Institute of Electro-Optical Science and Technology, National Taiwan Normal University, No. 88, Section 4, Ting-Chou Road, Taipei 11677, Taiwan.
Institute of Electro-Optical Science and Technology, National Taiwan Normal University, No. 88, Section 4, Ting-Chou Road, Taipei 11677, Taiwan.
Biosens Bioelectron. 2017 Aug 15;94:351-357. doi: 10.1016/j.bios.2017.03.008. Epub 2017 Mar 7.
Specific peptide aptamers can be used in place of expensive antibody proteins, and they are gaining increasing importance as sensing probes due to their potential in the development of non-immunological assays with high sensitivity, affinity and specificity for human chorionic gonadotropin (hCG) protein.

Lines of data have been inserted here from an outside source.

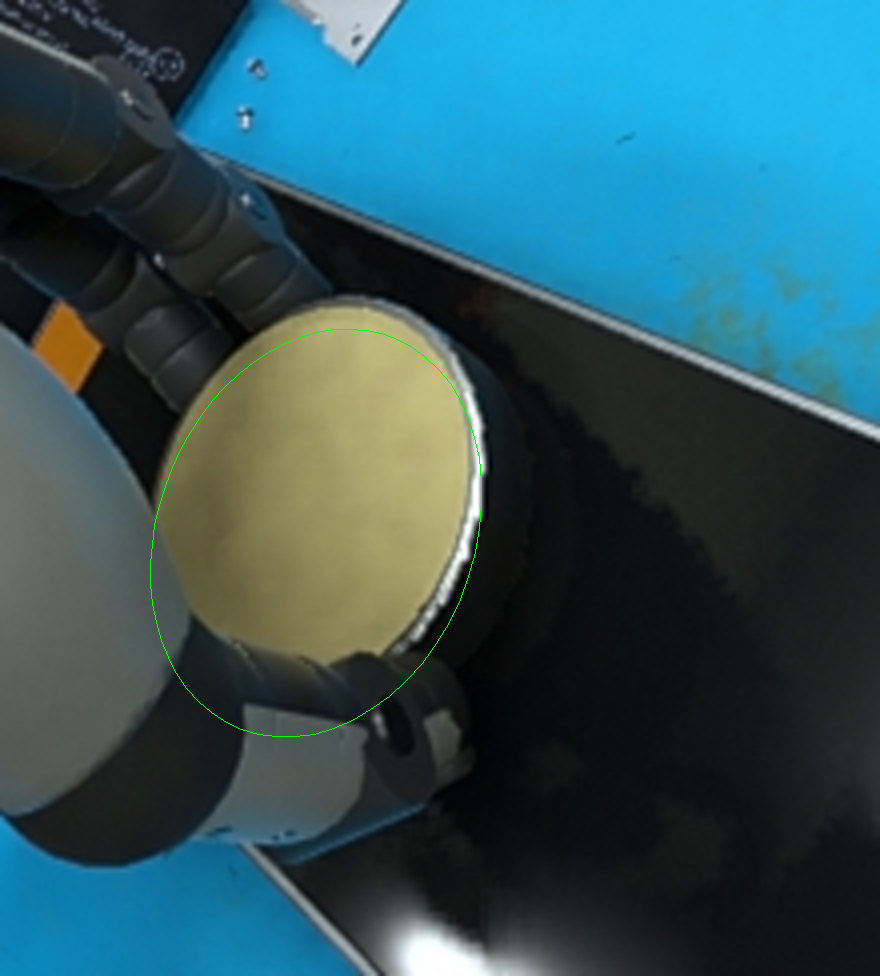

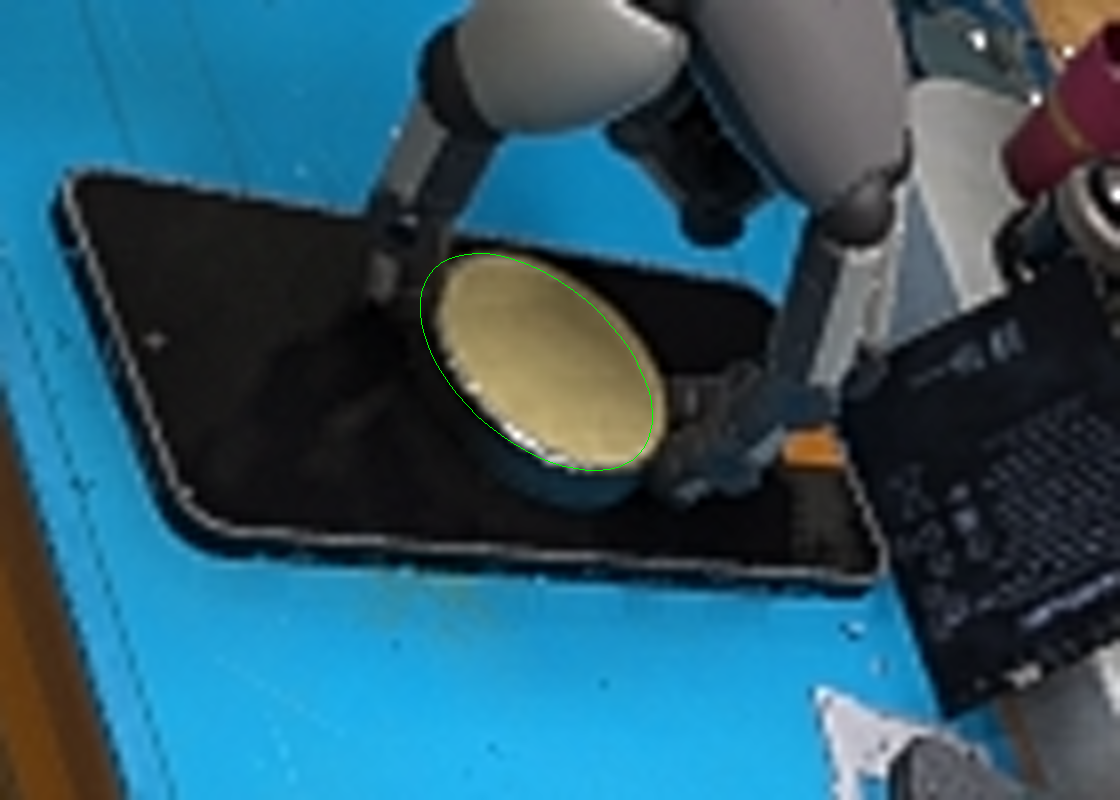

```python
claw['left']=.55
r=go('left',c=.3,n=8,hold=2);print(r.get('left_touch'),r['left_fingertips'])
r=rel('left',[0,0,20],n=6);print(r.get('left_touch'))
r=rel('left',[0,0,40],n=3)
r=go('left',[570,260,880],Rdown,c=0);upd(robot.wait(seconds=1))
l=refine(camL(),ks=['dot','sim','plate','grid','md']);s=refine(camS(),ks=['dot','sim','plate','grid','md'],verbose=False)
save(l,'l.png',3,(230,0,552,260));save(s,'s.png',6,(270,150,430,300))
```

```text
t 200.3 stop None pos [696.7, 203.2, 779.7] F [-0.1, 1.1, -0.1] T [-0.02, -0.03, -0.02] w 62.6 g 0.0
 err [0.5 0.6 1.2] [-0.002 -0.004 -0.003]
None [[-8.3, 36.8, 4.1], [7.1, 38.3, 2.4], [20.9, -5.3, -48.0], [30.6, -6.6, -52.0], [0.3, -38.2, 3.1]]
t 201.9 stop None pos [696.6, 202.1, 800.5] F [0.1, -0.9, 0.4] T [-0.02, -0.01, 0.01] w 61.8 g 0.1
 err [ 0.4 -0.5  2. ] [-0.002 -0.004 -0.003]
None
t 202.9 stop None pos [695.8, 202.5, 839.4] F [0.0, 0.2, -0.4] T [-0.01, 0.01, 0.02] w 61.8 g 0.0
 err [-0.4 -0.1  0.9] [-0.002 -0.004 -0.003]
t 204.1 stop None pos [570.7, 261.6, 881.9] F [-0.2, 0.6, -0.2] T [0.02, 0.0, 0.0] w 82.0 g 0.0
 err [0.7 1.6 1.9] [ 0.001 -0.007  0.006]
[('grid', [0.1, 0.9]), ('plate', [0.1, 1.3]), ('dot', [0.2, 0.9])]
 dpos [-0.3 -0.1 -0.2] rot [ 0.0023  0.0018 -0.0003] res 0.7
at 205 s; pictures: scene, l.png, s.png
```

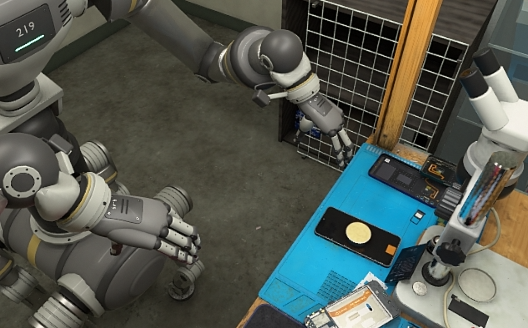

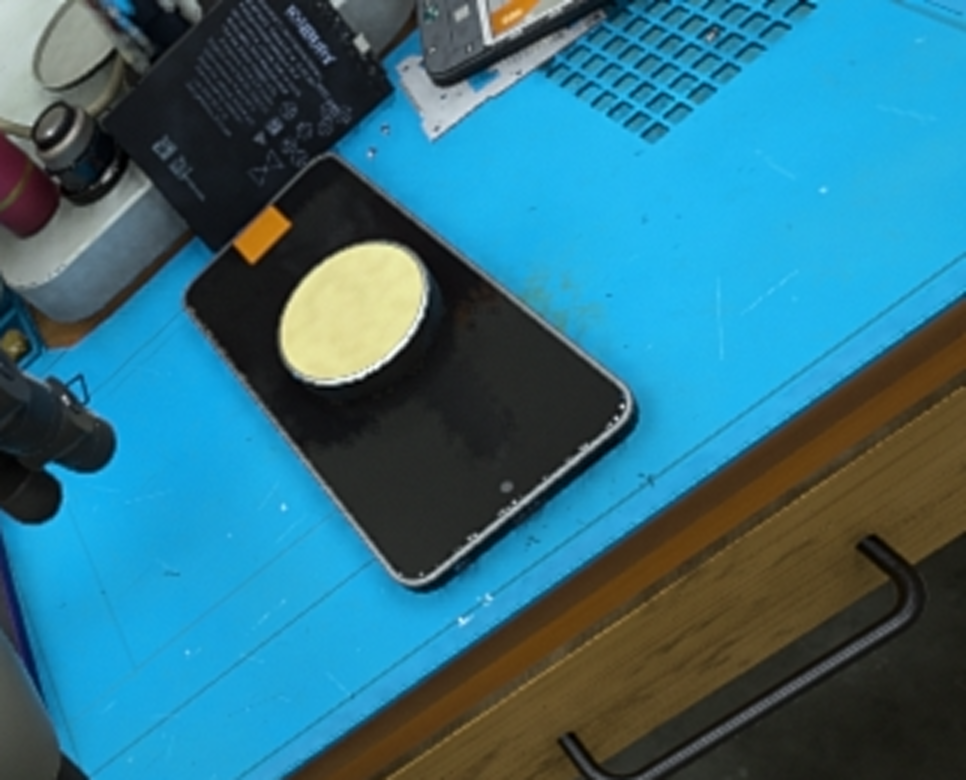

We combined graphene oxide (GO) sheets with a specific peptide aptamer to create a novel, simple and label-free tool to detect abnormalities at an early stage of pregnancy, a GO-peptide-based surface plasmon resonance (SPR) biosensor. This is the first binding interface experiment to successfully demonstrate binding specificity in kinetic analysis biomechanics in peptide aptamers and GO sheets. In addition to the improved affinity offered by the high compatibility with the target hCG protein, the major advantage of GO-peptide-based SPR sensors was their reduced nonspecific adsorption and enhanced sensitivity. The calculation of total electric field intensity (ΔE) in the GO-based sensing interfaces was significantly enhanced by up to 1.2 times that of a conventional SPR chip. The GO-peptide-based chip (1mM) had a high affinity (K) of 6.37×10M, limit of detection of 0.065nM and ultra-high sensitivity of 16 times that of a conventional SPR chip. The sensitivity of the slope ratio of the low concentration hCG protein assay in linear regression analysis was GO-peptide (1mM): GO-peptide (0.1mM): conventional chip (8-mercaptooctanoic acid)-peptide (0.1mM)=8.6: 3.3: 1. In summary, the excellent binding affinity, low detection limit, high sensitivity, good stability and specificity suggest the potential of this GO-peptide-based SPR chip detection method in clinical application. The development of real-time whole blood analytic and diagnostic tools to detect abnormalities at an early stage of pregnancy is a promising technique for future clinical application.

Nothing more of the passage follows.